END OF CASE, BEGIN ANALYSIS

In Haitian culture before AIDS, there was a folk theory that mixed African folk beliefs with Catholicism. One could enlist help from a priest to call forth the dead to afflict another in this tradition. An afflicted person would grow thin and spit blood. That fits the symptoms of TB, so there's overlap. TB could be understood as "simple" or "not simple" (caused by others who will you ill).

AIDS is confusing because it's mixed with this older theory of TB. All things considered, you'd rather have non-simple than simple TB because it can be cured by herbalists.

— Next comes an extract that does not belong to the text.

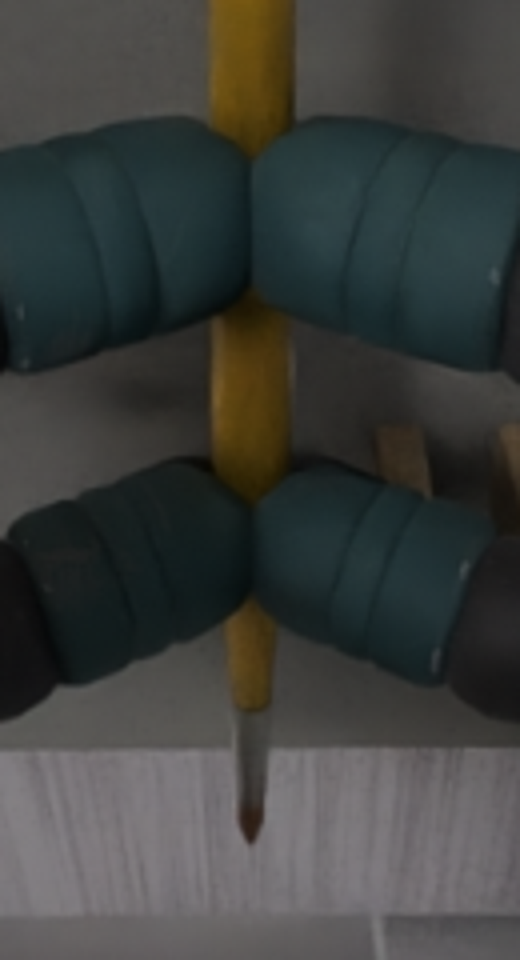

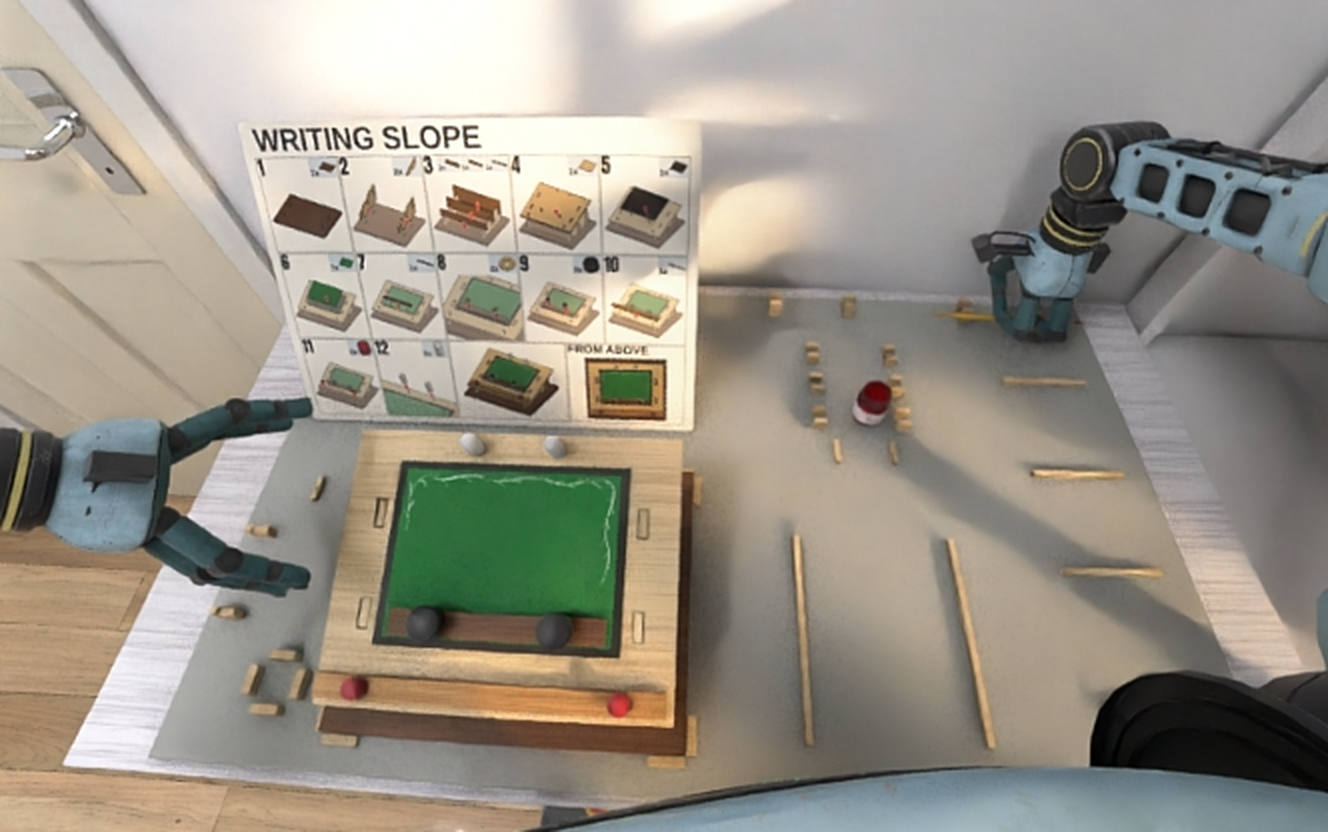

Let's consider the case of Manno. One important aspect is that the sources of jealousy for him are local---in this framework, one can escape the evil by simply moving away.

The case of Anita is not local. Anita's situation comes from larger causes. A dam had been built flooding the valley of the village. They moved to less productive land on the ridge above. The village could not support itself. Anita's mother died. Anita had to move to the city. In addition, you had the revolution going on and gay Americans moving to Haiti helping to spread the disease. To the villagers, the disease was caused by this dislocation.

Anita knows AIDS was sent to her, and it was---by colonialism and class oppression.